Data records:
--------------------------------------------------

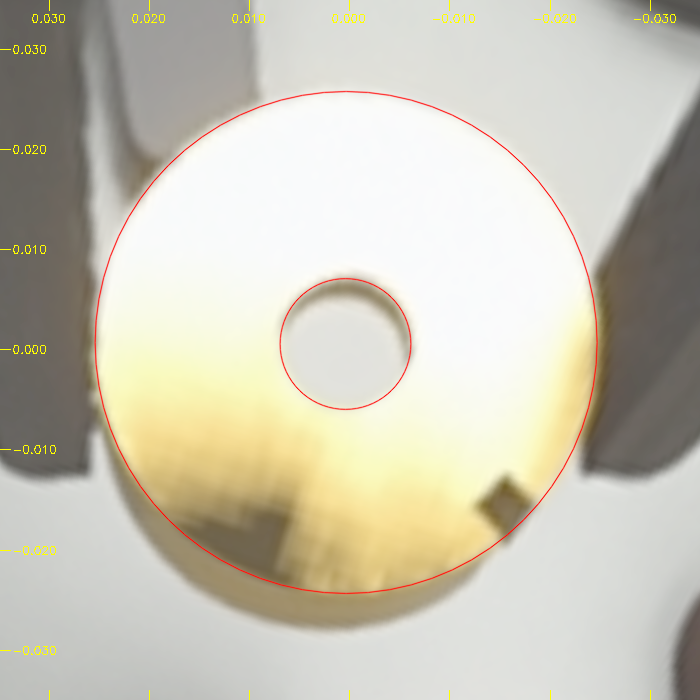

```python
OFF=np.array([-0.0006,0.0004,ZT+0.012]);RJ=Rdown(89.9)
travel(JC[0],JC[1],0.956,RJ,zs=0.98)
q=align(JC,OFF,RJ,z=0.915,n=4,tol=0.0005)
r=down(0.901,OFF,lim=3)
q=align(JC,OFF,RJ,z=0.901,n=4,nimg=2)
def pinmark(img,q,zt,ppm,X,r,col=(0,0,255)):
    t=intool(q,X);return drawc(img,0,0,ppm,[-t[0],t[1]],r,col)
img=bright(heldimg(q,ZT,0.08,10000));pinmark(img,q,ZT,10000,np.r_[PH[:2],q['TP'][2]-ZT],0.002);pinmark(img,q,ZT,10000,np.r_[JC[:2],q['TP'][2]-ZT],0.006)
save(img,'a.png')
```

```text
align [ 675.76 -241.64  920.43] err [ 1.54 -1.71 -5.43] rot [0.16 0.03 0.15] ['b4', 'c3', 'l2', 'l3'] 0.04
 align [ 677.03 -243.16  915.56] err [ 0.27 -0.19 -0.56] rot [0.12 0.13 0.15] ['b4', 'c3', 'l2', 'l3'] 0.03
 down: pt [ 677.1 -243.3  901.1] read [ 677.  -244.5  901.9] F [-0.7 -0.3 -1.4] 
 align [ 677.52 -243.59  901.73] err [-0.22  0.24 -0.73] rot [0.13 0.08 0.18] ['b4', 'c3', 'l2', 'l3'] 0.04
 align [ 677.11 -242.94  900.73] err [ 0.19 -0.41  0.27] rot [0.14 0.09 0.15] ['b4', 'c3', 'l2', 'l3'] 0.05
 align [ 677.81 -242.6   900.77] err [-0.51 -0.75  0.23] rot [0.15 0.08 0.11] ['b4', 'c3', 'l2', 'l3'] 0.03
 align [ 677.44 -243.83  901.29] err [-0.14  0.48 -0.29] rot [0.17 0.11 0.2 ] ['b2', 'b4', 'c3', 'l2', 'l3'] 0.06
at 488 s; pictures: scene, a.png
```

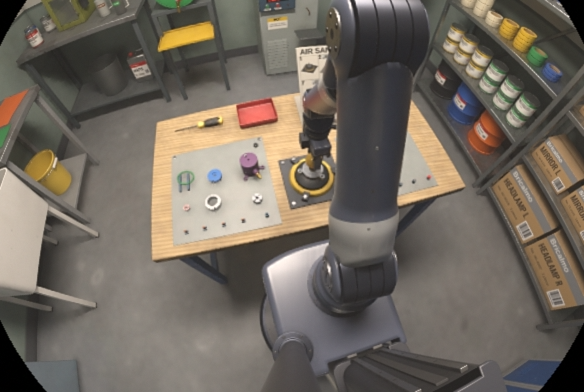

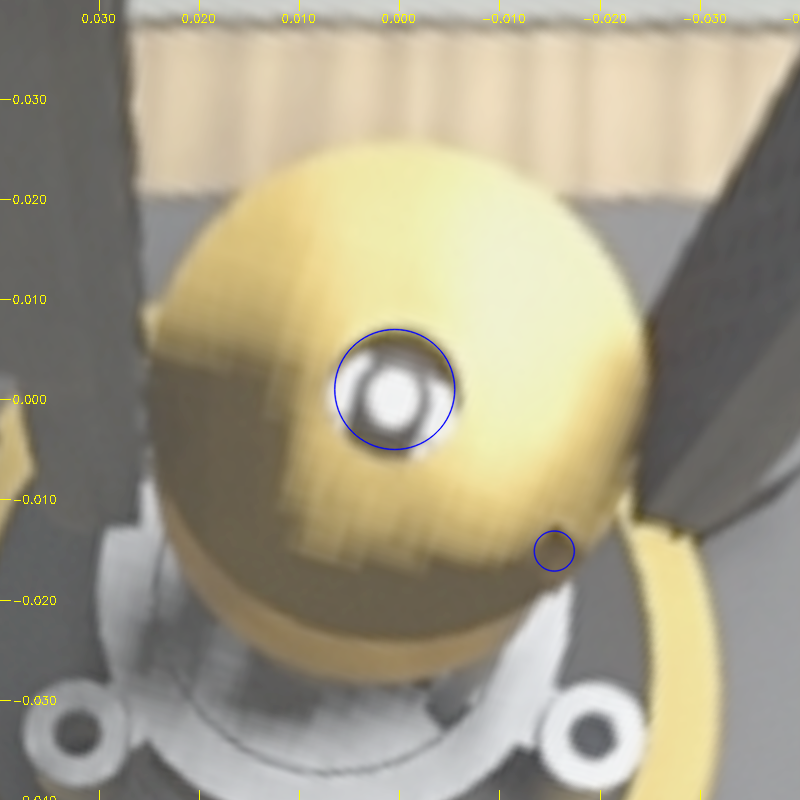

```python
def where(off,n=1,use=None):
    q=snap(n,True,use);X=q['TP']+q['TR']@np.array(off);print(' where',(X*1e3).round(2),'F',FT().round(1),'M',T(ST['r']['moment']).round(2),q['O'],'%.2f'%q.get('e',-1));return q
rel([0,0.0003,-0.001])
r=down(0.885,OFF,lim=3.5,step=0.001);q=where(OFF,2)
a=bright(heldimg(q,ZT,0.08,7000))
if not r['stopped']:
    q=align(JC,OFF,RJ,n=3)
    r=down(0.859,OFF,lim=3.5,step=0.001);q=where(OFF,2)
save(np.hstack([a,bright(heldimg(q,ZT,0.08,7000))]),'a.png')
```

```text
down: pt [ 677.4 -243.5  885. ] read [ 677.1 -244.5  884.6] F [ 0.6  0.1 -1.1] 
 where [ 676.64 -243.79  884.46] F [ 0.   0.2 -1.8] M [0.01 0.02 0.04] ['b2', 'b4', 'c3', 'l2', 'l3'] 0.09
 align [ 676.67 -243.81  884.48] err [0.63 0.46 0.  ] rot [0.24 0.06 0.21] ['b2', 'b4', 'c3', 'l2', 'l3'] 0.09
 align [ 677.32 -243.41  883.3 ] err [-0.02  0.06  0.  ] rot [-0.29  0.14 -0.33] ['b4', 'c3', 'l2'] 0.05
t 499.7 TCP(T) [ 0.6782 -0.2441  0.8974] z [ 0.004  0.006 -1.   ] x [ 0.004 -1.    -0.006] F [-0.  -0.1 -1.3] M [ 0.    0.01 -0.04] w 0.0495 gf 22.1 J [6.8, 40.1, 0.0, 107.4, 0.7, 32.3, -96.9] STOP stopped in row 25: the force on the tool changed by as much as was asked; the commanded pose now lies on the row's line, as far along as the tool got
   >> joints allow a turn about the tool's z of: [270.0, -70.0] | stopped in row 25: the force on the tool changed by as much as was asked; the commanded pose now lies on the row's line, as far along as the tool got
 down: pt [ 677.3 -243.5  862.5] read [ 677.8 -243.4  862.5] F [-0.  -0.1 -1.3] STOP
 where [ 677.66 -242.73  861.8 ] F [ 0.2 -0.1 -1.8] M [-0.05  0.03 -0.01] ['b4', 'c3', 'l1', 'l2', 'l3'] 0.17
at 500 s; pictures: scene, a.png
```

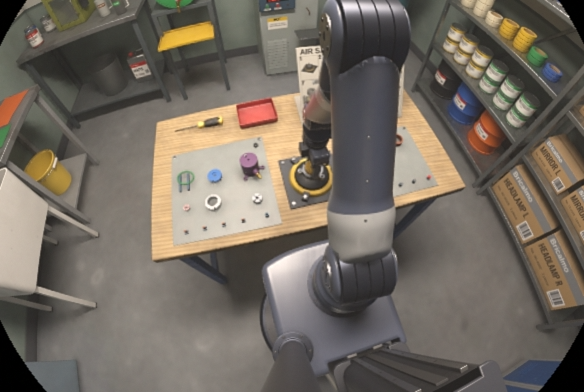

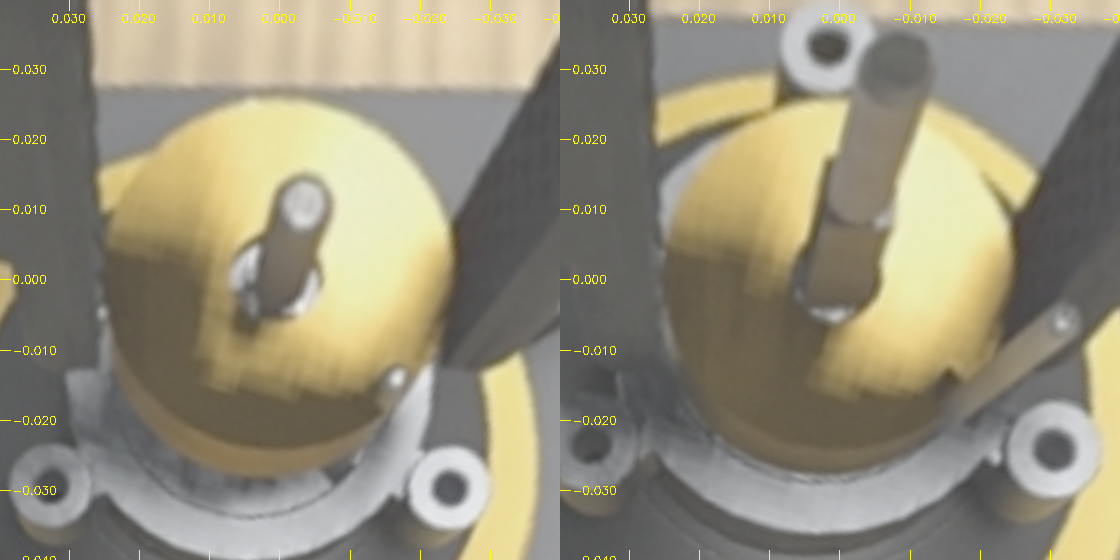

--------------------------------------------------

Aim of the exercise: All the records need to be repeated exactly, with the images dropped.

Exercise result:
```python
OFF=np.array([-0.0006,0.0004,ZT+0.012]);RJ=Rdown(89.9)
travel(JC[0],JC[1],0.956,RJ,zs=0.98)
q=align(JC,OFF,RJ,z=0.915,n=4,tol=0.0005)
r=down(0.901,OFF,lim=3)
q=align(JC,OFF,RJ,z=0.901,n=4,nimg=2)
def pinmark(img,q,zt,ppm,X,r,col=(0,0,255)):
    t=intool(q,X);return drawc(img,0,0,ppm,[-t[0],t[1]],r,col)
img=bright(heldimg(q,ZT,0.08,10000));pinmark(img,q,ZT,10000,np.r_[PH[:2],q['TP'][2]-ZT],0.002);pinmark(img,q,ZT,10000,np.r_[JC[:2],q['TP'][2]-ZT],0.006)
save(img,'a.png')
```

```text
align [ 675.76 -241.64  920.43] err [ 1.54 -1.71 -5.43] rot [0.16 0.03 0.15] ['b4', 'c3', 'l2', 'l3'] 0.04
 align [ 677.03 -243.16  915.56] err [ 0.27 -0.19 -0.56] rot [0.12 0.13 0.15] ['b4', 'c3', 'l2', 'l3'] 0.03
 down: pt [ 677.1 -243.3  901.1] read [ 677.  -244.5  901.9] F [-0.7 -0.3 -1.4] 
 align [ 677.52 -243.59  901.73] err [-0.22  0.24 -0.73] rot [0.13 0.08 0.18] ['b4', 'c3', 'l2', 'l3'] 0.04
 align [ 677.11 -242.94  900.73] err [ 0.19 -0.41  0.27] rot [0.14 0.09 0.15] ['b4', 'c3', 'l2', 'l3'] 0.05
 align [ 677.81 -242.6   900.77] err [-0.51 -0.75  0.23] rot [0.15 0.08 0.11] ['b4', 'c3', 'l2', 'l3'] 0.03
 align [ 677.44 -243.83  901.29] err [-0.14  0.48 -0.29] rot [0.17 0.11 0.2 ] ['b2', 'b4', 'c3', 'l2', 'l3'] 0.06
at 488 s; pictures: scene, a.png
```



```python
def where(off,n=1,use=None):
    q=snap(n,True,use);X=q['TP']+q['TR']@np.array(off);print(' where',(X*1e3).round(2),'F',FT().round(1),'M',T(ST['r']['moment']).round(2),q['O'],'%.2f'%q.get('e',-1));return q
rel([0,0.0003,-0.001])
r=down(0.885,OFF,lim=3.5,step=0.001);q=where(OFF,2)
a=bright(heldimg(q,ZT,0.08,7000))
if not r['stopped']:
    q=align(JC,OFF,RJ,n=3)
    r=down(0.859,OFF,lim=3.5,step=0.001);q=where(OFF,2)
save(np.hstack([a,bright(heldimg(q,ZT,0.08,7000))]),'a.png')
```

```text
down: pt [ 677.4 -243.5  885. ] read [ 677.1 -244.5  884.6] F [ 0.6  0.1 -1.1] 
 where [ 676.64 -243.79  884.46] F [ 0.   0.2 -1.8] M [0.01 0.02 0.04] ['b2', 'b4', 'c3', 'l2', 'l3'] 0.09
 align [ 676.67 -243.81  884.48] err [0.63 0.46 0.  ] rot [0.24 0.06 0.21] ['b2', 'b4', 'c3', 'l2', 'l3'] 0.09
 align [ 677.32 -243.41  883.3 ] err [-0.02  0.06  0.  ] rot [-0.29  0.14 -0.33] ['b4', 'c3', 'l2'] 0.05
t 499.7 TCP(T) [ 0.6782 -0.2441  0.8974] z [ 0.004  0.006 -1.   ] x [ 0.004 -1.    -0.006] F [-0.  -0.1 -1.3] M [ 0.    0.01 -0.04] w 0.0495 gf 22.1 J [6.8, 40.1, 0.0, 107.4, 0.7, 32.3, -96.9] STOP stopped in row 25: the force on the tool changed by as much as was asked; the commanded pose now lies on the row's line, as far along as the tool got
   >> joints allow a turn about the tool's z of: [270.0, -70.0] | stopped in row 25: the force on the tool changed by as much as was asked; the commanded pose now lies on the row's line, as far along as the tool got
 down: pt [ 677.3 -243.5  862.5] read [ 677.8 -243.4  862.5] F [-0.  -0.1 -1.3] STOP
 where [ 677.66 -242.73  861.8 ] F [ 0.2 -0.1 -1.8] M [-0.05  0.03 -0.01] ['b4', 'c3', 'l1', 'l2', 'l3'] 0.17
at 500 s; pictures: scene, a.png
```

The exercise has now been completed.